In June, 1836, a bill establishing a system of depositing public moneys in State banks was before Congress. Sections, directing a distribution among the States, in form of deposits with the States, were proposed, under which the sovereign States apparently became the agents and money-keeping servants of the national Government. The provision covered all the moneys then on hand but five million dollars. The writer moved to except from the operation of the bill the money already appropriated, and sustained his views in a short speech. On this amendment, Mr. Hamer, from Ohio, demanded the yeas and nays, which were refused, and the proposed amendment was rejected.

The bill passed the Senate on the 18th of June, 1836, by yeas 40, and nays 6—Benton, Black, Cuthburt, Grundy, Walker, and Wright. It passed the House on the 22d of June-yeas, 155, nays 38. Fourteen of the latter were from New York, including the writer, and two from New Hampshire, including ex-President Pierce.

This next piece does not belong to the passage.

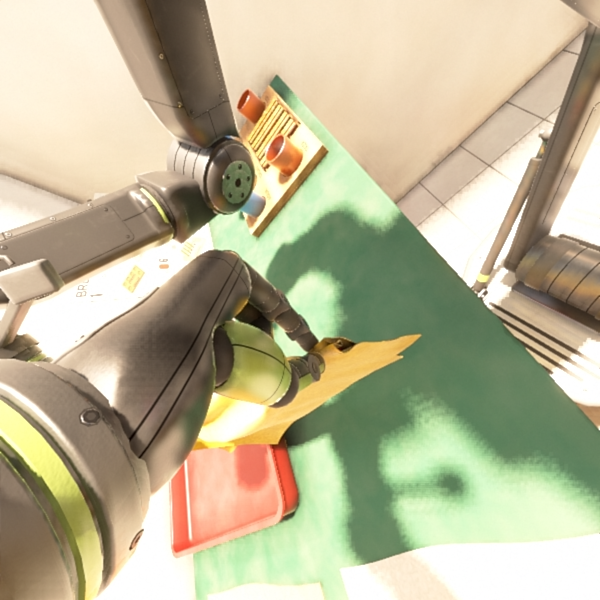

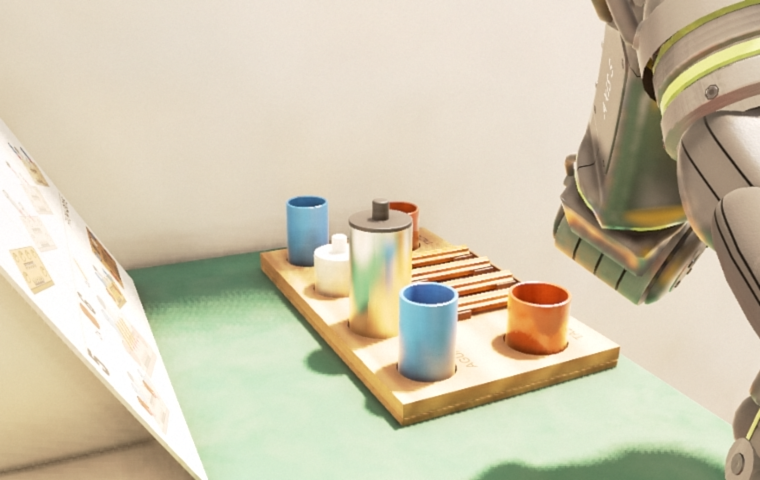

Undoubtedly some members believed that this was a real deposit act and that the States would consent to become deposit agents, and upon no other ground can many votes be accounted for. But that such was not the object, and that the States so understood it, cannot now be questioned. Some States refused to receive, others distributed per capita, and others applied the amount received in different ways. No interest was to be paid for the deposit, which has not to this day been called for, and no one expects it ever will be. New York added her share of this distribution to her common-school fund, applying the interest derived to the use of common schools.

It is possible that Congress thought that the then twenty-five

States comprised in the Union would constitute that number of good and obedient fiscal agents; but, were it not for the elevated character of some voting for this measure, it would be difficult to believe it. An infatuation seemed to seize upon the minds of men, completely precluding them from reasoning freely and accurately. Within a few days, many who had voted for the bill expressed their deep regrets. Those who voted against it nowhere received censure, but generally the reverse.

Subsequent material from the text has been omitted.